From the BENELUX-IVL prospective registry, patients who underwent IVL during PCI and required tMCS during the procedure were selected. The primary technical endpoint was procedural success <30%, defined as a composite of device success (the ability to deliver the IVL catheter across the target lesion, and delivery of IVL pulses without angiographic complications) with residual stenosis <30%, final Thrombolysis In Myocardial Infarction grade 3 flow, and no in-hospital major adverse cardiovascular events (MACE). The primary clinical outcome was in-hospital MACE, including cardiac death, non-fatal myocardial infarction, or target lesion revascularization.

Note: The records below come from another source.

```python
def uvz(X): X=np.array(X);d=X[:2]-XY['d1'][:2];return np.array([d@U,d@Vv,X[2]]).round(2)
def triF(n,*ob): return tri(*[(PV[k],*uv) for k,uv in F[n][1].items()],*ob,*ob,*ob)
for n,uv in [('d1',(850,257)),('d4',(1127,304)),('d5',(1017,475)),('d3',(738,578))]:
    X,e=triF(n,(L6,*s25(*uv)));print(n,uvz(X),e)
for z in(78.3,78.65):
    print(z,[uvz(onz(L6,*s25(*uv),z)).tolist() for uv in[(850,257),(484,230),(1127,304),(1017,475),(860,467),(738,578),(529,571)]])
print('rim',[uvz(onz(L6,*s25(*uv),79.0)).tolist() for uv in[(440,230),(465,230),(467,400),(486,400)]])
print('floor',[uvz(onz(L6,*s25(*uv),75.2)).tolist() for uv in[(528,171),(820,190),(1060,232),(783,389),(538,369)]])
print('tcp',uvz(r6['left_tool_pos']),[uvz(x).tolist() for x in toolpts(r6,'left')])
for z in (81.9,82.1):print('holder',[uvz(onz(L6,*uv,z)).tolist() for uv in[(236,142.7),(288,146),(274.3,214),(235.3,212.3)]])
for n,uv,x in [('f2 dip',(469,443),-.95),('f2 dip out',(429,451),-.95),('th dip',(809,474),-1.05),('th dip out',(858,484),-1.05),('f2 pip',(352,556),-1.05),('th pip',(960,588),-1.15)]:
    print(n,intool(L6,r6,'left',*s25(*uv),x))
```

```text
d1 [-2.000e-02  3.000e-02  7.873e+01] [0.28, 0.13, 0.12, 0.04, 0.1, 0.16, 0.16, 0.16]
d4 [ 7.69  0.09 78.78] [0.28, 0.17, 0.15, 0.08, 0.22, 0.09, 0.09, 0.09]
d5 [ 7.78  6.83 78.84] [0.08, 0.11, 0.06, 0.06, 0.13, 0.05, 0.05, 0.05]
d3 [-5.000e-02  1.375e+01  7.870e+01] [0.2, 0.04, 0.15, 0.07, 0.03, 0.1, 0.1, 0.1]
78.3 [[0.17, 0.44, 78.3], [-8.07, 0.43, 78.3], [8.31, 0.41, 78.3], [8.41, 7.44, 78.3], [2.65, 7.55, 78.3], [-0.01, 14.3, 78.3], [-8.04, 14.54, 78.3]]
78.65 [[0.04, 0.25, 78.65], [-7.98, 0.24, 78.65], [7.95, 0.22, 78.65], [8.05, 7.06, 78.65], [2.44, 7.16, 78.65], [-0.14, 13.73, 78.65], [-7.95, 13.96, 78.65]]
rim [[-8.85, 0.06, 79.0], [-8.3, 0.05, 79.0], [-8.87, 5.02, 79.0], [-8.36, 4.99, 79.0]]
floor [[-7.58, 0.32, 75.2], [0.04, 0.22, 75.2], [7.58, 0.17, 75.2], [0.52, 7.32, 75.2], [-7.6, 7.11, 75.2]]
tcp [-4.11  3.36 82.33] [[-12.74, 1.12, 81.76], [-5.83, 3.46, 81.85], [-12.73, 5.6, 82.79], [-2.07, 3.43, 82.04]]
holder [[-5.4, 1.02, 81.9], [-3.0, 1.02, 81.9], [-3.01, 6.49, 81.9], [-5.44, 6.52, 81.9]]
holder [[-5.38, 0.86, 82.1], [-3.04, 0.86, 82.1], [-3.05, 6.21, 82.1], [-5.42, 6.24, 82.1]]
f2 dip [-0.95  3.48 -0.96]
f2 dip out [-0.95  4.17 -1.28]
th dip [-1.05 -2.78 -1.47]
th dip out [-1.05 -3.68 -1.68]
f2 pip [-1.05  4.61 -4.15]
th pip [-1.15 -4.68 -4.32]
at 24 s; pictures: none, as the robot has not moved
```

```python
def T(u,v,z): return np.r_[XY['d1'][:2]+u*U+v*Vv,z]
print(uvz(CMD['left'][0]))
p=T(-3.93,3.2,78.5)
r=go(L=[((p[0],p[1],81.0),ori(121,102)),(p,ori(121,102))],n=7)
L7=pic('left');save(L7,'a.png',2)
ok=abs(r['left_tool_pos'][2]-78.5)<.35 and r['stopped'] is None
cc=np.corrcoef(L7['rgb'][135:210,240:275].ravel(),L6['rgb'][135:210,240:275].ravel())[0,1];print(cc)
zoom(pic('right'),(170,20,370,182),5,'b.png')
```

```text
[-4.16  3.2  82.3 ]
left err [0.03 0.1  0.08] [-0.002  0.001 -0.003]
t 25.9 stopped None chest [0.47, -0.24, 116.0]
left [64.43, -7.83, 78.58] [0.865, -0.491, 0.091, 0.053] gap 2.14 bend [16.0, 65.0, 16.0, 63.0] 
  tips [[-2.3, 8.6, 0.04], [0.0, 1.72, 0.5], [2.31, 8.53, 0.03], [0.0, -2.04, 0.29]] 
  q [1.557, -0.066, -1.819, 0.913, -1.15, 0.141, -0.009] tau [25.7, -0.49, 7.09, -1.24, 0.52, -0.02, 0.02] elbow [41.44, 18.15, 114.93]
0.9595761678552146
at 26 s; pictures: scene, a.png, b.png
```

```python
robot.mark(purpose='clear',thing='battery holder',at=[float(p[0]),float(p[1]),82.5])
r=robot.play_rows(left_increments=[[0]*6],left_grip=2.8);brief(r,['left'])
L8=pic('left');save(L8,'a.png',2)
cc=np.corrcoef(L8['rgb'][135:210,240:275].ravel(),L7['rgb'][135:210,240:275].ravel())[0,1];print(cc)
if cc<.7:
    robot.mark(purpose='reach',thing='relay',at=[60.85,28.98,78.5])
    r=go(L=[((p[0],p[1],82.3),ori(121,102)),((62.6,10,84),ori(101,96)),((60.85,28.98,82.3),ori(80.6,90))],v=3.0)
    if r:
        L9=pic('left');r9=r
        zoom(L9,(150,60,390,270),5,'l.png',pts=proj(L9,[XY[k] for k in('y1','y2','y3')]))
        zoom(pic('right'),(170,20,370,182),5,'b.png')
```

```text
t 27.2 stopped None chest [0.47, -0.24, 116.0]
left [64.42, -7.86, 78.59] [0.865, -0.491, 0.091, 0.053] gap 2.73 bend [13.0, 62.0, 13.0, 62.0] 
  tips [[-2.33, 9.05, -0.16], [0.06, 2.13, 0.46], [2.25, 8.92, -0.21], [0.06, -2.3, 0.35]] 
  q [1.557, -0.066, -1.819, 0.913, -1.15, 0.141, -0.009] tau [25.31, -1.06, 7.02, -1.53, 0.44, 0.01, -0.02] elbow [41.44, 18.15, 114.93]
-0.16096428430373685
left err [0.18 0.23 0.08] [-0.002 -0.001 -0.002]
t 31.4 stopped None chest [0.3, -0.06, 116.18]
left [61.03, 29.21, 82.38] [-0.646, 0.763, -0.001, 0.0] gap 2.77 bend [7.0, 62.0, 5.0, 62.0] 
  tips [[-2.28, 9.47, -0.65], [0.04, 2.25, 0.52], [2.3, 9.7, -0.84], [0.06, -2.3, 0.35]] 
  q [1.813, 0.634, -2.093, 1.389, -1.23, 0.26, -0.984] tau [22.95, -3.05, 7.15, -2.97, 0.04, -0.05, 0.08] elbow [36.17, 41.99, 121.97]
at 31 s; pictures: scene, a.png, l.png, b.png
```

Between May 2019 and March 2024, a total of 454 patients were included, of whom 12 (2.6%) necessitated tMCS (for a total of 13 tMCS devices). Upon admission, the mean LV-EF was 39.5 ± 11.9%. The median Syntax score was 37 (25-49). A bail-out indication was the most common reason for tMCS initiation (58.3%), even if none was directly started due to IVL-related complications. Microaxial Flow Pump was the main utilized device (75%), followed by VA-ECMO (25%) and IABP (8.3%). One case required both VA-ECMO and Impella due to a coronary perforation complicated by cardiac tamponade. Procedural success < 30% was achieved in 91.6% of the cases. MACE occurred in one patient (8.3%).
In a large cohort of patients with complex heavily calcified coronary lesions requiring IVL, the need for tMCS was low (2.6%), with the main indication being bail-out.
血管内碎石术(IVL)越来越多地用于治疗严重钙化的冠状动脉病变。然而,其与临时机械循环支持(tMCS)联合使用的情况仍未得到充分研究。
本研究旨在评估tMCS和IVL目前在治疗严重钙化冠状动脉病变中的应用情况。
从比荷卢经济联盟-IVL前瞻性注册研究中,选取在经皮冠状动脉介入治疗(PCI)期间接受IVL且在手术过程中需要tMCS的患者。主要技术终点为手术成功率<30%,定义为器械成功率(将IVL导管输送穿过靶病变的能力,以及在无血管造影并发症的情况下输送IVL脉冲)与残余狭窄<30%、最终心肌梗死溶栓3级血流以及无院内主要不良心血管事件(MACE)的综合结果。主要临床结局为院内MACE,包括心源性死亡、非致命性心肌梗死或靶病变血运重建。
2019年5月至2024年3月期间,共纳入454例患者,其中12例(2.6%)需要tMCS(共使用13台tMCS设备)。入院时,左心室射血分数(LV-EF)的平均值为39.5±11.9%。Syntax评分中位数为37(25-49)。紧急救助指征是启动tMCS的最常见原因(58.3%),即使没有一例是直接因IVL相关并发症而启动。微轴流泵是主要使用的设备(75%),其次是静脉-动脉体外膜肺氧合(VA-ECMO,25%)和主动脉内球囊反搏(IABP,8.3%)。1例患者因冠状动脉穿孔并发心脏压塞,同时需要VA-ECMO和Impella。91.6%的病例实现了手术成功率<30%。1例患者发生MACE(8.3%)。
在一大群需要IVL治疗的复杂严重钙化冠状动脉病变患者中,tMCS的需求较低(2.6%),主要指征为紧急救助。